Но был в биографии Александра Васильевича случай, был вопрос, ответ на который он так и не нашел. На одном из воздушных парадов ему было поручено показать сложный групповой пилотаж на первых реактивных МИГах. Эскадрилья справилась с поставленной задачей. Все, кто присутствовал на параде, впервые увидели возможности советских реактивных самолетов.

Еще не остывшие от полетов летчики собрались в классе и возбужденно обсуждали события дня. В это время Александра Васильевича неожиданно позвали к телефону в кабинет командира части. Пожилой полковник, вся грудь в орденах, стоял навытяжку у своего стола с телефонной трубкой в руке. Увидев вошедшего комэска, протянул трубку вперед, подальше от себя и шепотом сказал:

– Будете говорить с товарищем Сталиным.

– Я?! – удивился Александр Васильевич и взял трубку.

Ему спокойно сказали «минуточку» и переключили аппарат. И он сразу услышал ровный голос Сталина:

– Здравствуйте, товарищ полковник…

– Я майор, товарищ Сталин, – возразил Александр Васильевич вместо того, чтобы ответить на приветствие. – Вы ошиблись…

– Товарищ Сталин не ошибается, – сказал спокойно Сталин, у него, наверное, было очень хорошее настроение, и добавил: – Я поздравляю вас с хорошей работой в воздухе. Спасибо.

– Служу Советскому Союзу! – уже четко по-военному ответил новоиспеченный полковник.

Он подивился не тому, что на его плечи так неожиданно свалились полковничьи погоны. Поразила собственная дерзость: как он посмел сказать товарищу Сталину «Вы ошиблись!». И как эти кощунственные слова простились ему?

Когда Александр Васильевич получил сообщение о смерти боевого товарища Павла Ивановича Чижа, он пережил эту весть мучительно тяжело. Сам чувствовал, как по ночам болит печень и деревенеет кисть левой руки. Днем все постепенно приходит в норму, надо только потискать теннисный мячик, расходиться – и вполне здоровый человек. А по ночам, просыпаясь от боли в печени, обнаруживал, что левая рука не хочет повиноваться, кисть как чужая. К врачам обращаться не хотелось, сразу поднимут тревогу, запретят летать. Чтобы не случилось беды в воздухе, проверял себя за рулем машины. Садился в выходной день на собственную «Волгу» и гнал по самым крутым и малозаезженным дорогам. Две сотни в одну сторону, две в обратную. Машина, как и самолет, требует немало физических сил.

Но года два назад печеночная колика уложила его в госпиталь. Летает он теперь как летчик редко, и только на «спарке», зато с врачами стал встречаться гораздо чаще. Все имеет начало, значит, должен быть и конец.
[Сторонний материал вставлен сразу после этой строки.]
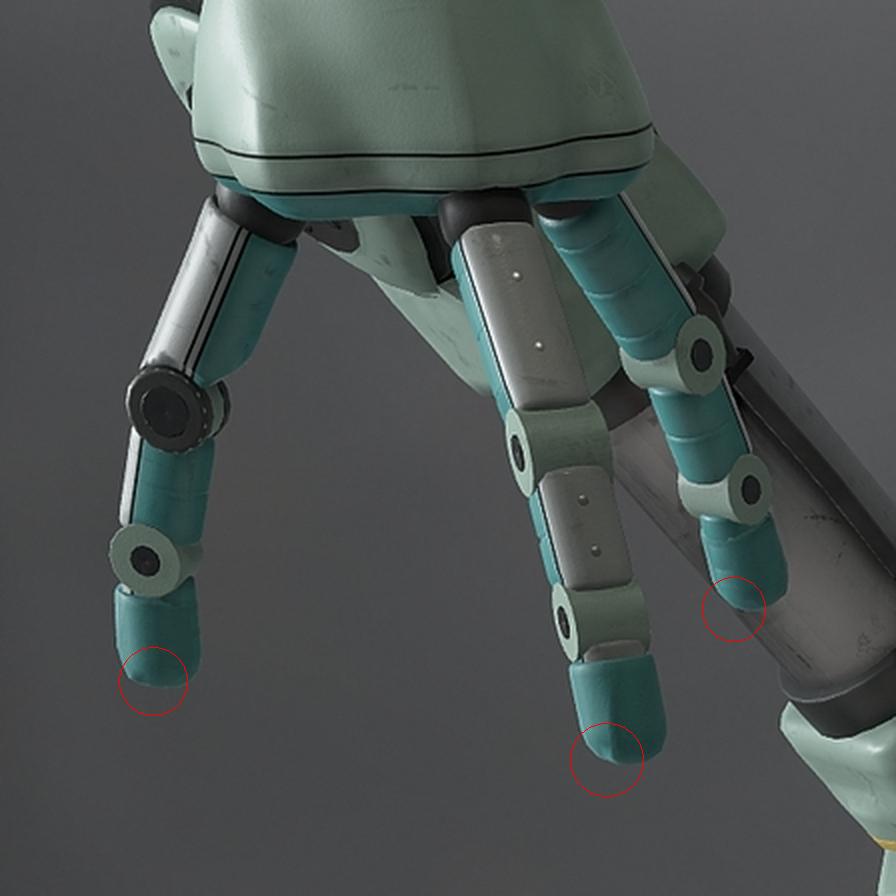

Случилось это вскоре после тех памятных учений на Севере, которые проводил заместитель Главкома. Александр Васильевич то ли простудился, то ли перенервничал, но ухудшение нарастало хоть и медленно, но неотвратимо. А понервничать пришлось основательно. Александр Васильевич был категорически против отчисления Ефимова из истребительной авиации. Но командующий войсками округа не прислушался к его доводам. «Летчик не отрицает свою вину, значит должен быть наказан. Справедливость обязана торжествовать».